Kenyan President Uhuru Kenyatta signed into law a controversial anti-terror bill on Friday despite a political uproar by opposition lawmakers who warned that the new measures would turn Kenya into a “police state.” The bill was signed a day after fights broke out in parliament on Thursday during a tense vote on the new measures.

Kenyatta headed off criticisms about the bill on Friday, denying that it would threaten civil liberties. "I am confident that you will find that there is nothing in this law that goes against the bill of rights or any provision of the constitution... its intent is to protect the lives and property for all the citizens of this Republic," he said in televised remarks, according to Reuters.

He also urged Kenyans to read the bill, which gives authorities new powers to crack down on terror suspects and to curtail press freedoms. Police can hold people suspected of terror offenses for 90 days. The new bill would allow them to hold terror suspects for nearly a year without charge and gives authorities the power to increase sentences and tap phones, Al Jazeera reported.
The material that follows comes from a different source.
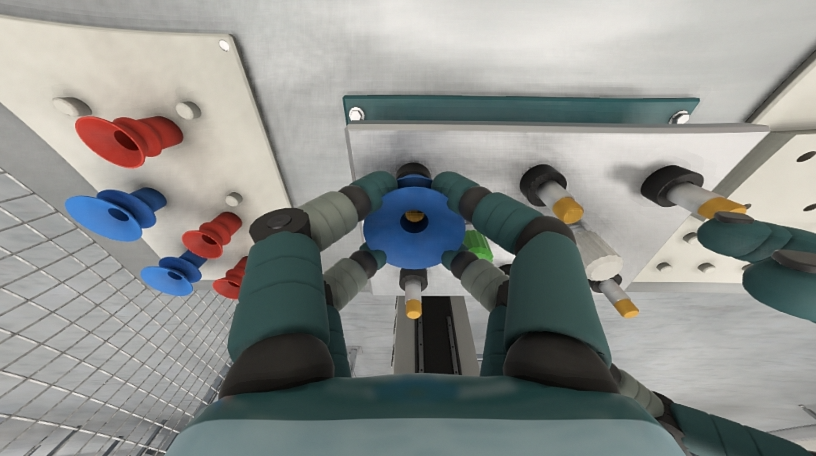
Journalists could also face up to three years in prison if their work is seen as undermining “investigations or security operations relating to terrorism,” and must obtain police permission before publishing information related to investigations on terrorism.

Opposition politicians have vocally decried the measures. “This is a serious assault on the freedoms that Kenyans are enjoying today,” opposition coalition leader Moses Wetangula said, according to Al Jazeera. The opposition, along with civil society groups and the media, are planning to go to court to challenge the law, the BBC reported. The passionate outcry from the opposition ignited during Thursday’s parliamentary session, when MPs tore up the bill and chanted anti-government slogans. A fistfight also broke out during the session, which was shown live on television.
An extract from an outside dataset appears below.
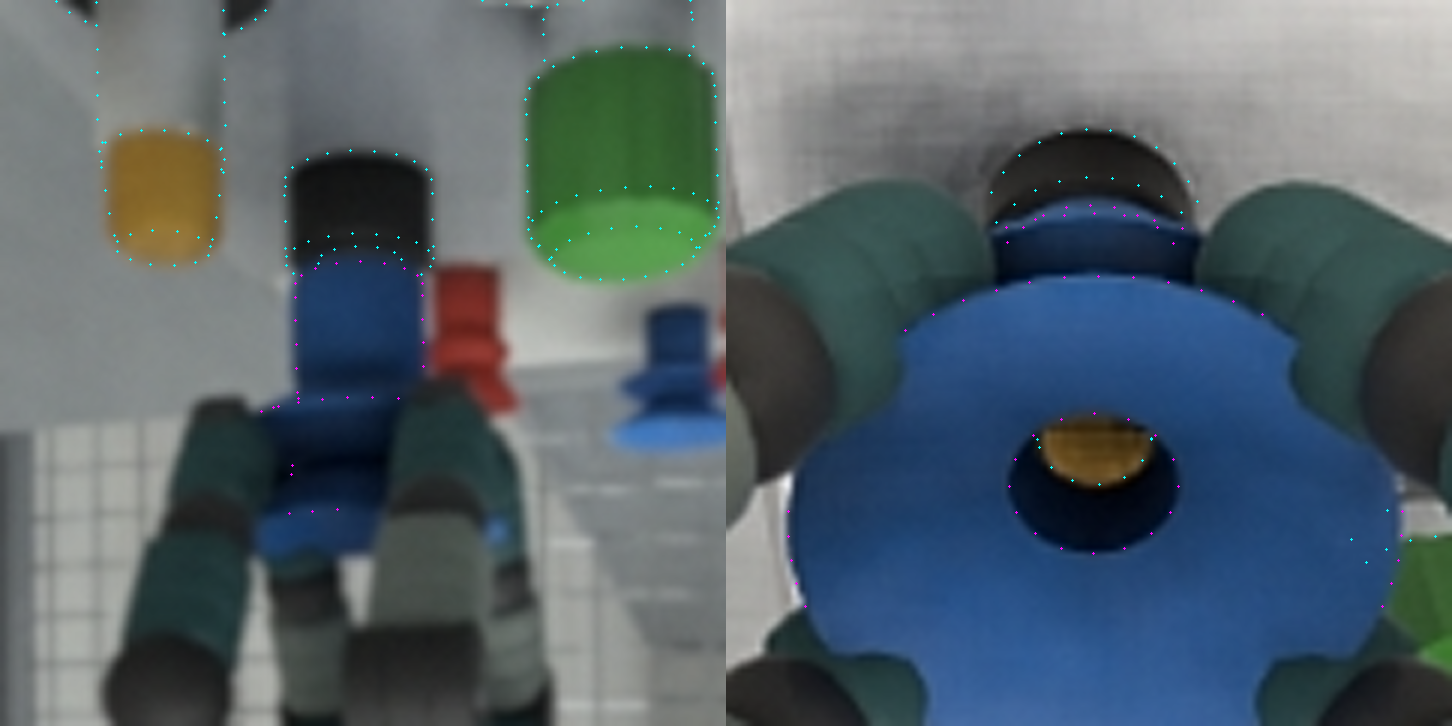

Kenya’s government has argued that the bill is a necessary measure in heading off the threat of terrorism faced by the country, which is in the process of a security crackdown following a series of recent attacks. The Somali militant group al-Shabab has killed 64 people in two separate attacks in Kenya’s northeast Mandera region since last month, according to the BBC. The group was also responsible for last year’s Westgate mall siege in Nairobi that resulted in the death of 67 people.